Ну давай, Доченька, давай. Я держу Тебя. Бархатное платьице Свое не испачкай!.. башмачком пыльным не наступи на подол… Давай… раз-два-взяли… еще раз взяли!.. Топ, топ… все вверх и вверх…

– Непорочная Агница и нескверный чертог, в дом Божий Богородица Мариам с веселием вводится преславно, Юже ангели Божии дориносят верно, и вси вернии блажат присно, и благодарственно поют Ей непрестанно велиим гласом: наша слава и спасение Ты еси, Всенепорочная!..

Все глаза в толпе глядят на нас. Как мы с Доченькой моей идем, идем по крутой лестнице вверх. Все вверх и вверх.

– Храм и Палата, и Небо одушевленное явльшися, Богоневесто Царева, в храм законный приводима днесь, Тому соблюдаема, Пречистая.

Дитя мое! Пресветлое Дитя мое! Я ввожу Тебя во храм. Видишь, я стал священником; и я ввожу Тебя во храм Святой, потому что сегодня праздник, и, видишь, везде флаги, расшитые золотом, выкинуты, и золотые хоругви всюду навешаны, и в воздухе летят цветным снегом серпантин и конфетти, и конфеты летят из горсти, и лампады и свечи все зажжены! И на шеях, на запястьях и пальцах у людей, у рабов и господ, ярко горят самоцветы заморские, из земли Офир, из Тира и Сидона, из Дамаска и Яффы! Не ругай меня, Доченька, что я раньше Тебя в храм не привел. Я ведь не был тогда еще священником. А теперь, видишь, родная, я – священник, и храм – мой дом, и давай поднимемся по крутой лестнице, давай в Дом наш войдем…

– Иоакиме и Анно веселитеся ныне, во храм приводяще Господень Чистую Бога Матерь Христа Всецаря будущую, от вас же рождшуюся, яко трилетствующую Юницу…

Доченька… не надо плакать…

«Папа, это я от ладости!..»

– Гляди-ка, Люська, у батюшки глаза как свечи, – слышу я шепот Дорочки Преловской, летящий ко мне воробьем от самого клироса.

Глава третья

Алтарная стена.
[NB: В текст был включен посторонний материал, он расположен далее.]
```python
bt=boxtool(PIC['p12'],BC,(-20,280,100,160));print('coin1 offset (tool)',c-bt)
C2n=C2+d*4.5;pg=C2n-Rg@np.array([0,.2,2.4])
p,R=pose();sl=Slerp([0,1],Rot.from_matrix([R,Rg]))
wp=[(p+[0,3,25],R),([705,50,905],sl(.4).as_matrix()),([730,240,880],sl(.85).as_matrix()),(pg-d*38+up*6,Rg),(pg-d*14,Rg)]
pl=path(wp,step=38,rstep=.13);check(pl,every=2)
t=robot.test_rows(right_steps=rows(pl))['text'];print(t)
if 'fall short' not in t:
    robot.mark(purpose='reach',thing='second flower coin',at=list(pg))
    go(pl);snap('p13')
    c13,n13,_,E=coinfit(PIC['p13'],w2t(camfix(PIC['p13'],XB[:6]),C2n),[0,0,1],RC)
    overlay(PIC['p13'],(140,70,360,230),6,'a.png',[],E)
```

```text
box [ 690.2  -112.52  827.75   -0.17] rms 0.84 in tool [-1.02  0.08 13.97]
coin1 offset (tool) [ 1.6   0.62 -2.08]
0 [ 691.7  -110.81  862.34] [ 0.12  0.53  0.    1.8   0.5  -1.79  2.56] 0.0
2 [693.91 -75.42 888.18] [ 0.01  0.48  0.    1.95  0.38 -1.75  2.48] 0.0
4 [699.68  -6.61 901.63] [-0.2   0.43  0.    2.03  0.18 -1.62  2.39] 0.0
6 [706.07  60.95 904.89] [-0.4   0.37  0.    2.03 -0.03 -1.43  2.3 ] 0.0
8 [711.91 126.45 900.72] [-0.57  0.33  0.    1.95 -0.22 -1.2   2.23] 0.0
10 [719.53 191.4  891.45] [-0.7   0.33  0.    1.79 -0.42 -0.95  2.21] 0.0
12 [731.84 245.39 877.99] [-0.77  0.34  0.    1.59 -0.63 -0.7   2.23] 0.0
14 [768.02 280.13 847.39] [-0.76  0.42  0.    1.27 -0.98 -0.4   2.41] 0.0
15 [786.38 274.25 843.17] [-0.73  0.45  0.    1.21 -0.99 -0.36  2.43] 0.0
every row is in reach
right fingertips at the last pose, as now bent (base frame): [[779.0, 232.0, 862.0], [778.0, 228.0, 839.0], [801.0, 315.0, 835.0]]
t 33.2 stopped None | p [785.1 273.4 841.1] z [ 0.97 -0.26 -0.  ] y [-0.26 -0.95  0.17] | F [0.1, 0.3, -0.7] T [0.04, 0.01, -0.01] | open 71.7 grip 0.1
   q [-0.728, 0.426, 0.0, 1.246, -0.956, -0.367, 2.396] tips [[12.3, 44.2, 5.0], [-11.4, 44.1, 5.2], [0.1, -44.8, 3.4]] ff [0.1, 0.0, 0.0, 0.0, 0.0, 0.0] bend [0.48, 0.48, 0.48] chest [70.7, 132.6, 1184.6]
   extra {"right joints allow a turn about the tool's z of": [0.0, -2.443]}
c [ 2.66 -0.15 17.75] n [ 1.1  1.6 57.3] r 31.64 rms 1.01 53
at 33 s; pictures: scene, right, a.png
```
Конха

Полукруг. Полусфера.
Золотой мозаики нет у меня, чтобы выложить ею эту чистую белую стену.
Золотые пчелы, медная разменная монета смальты стеклянной… Мечта…
Я работал малярной кистью по сырой известке,
и терпко пахла яркая, соленая темпера.
Богоматерь стоит в полный рост.
У Нее грудь большая под складками.
Она – кормящая Мать.
Она поднимает обе руки над головою.
Поднимает над нами.
Поднимает над Мiром.
У Нее большие круглые глаза,
круглые как блюдца,
из которых пьют крестьяне чай по вечерам
с малиновым, жарким вареньем.
Нет: они от ужаса круглы,
Что видит Она внизу, на Земле.
…красно-желтые складки, тяжелые, падают, льются, кровавые.
Руки воздела высоко; глядишь со славою.
Ярко-голубая – небом средь туч грозовых – на груди – повязка светится.
Каждый живой с Тобой когда-нибудь встретится.
Когда?! А когда умирать будет, кончаться, Матушка!
Когда вся Земля в костлявых пальцах станет не больше катышка,
Не боле круглого, черного, жалкого помета козьего…
Ветр на ледяной фреске нагло играет Твоими волосьями.
Ты их, Мать, под белый снежный плат – не спрятала.
Ты, Мать, утку на двор загнала, что больно громко крякала!
Ты коров загнала в стойло, подоила в подойничек —
Синее небесное Молоко испробуй, покойничек…
Отпробуй, живущий, еще живой,
Райского творожку да Эдемской сметаночки —
Грядет зима, и снаряжены уж лебеди-саночки,
Уж Мать вздернула руки вверх,
о пощаде под черным дулом прося, о жалости —
Не стреляй, солдат!.. ты же мой сын!..
Мать тебя просит о самой малости…
О крохе жизни… о глотке Ея одном…
об Ея корочке зажаренной…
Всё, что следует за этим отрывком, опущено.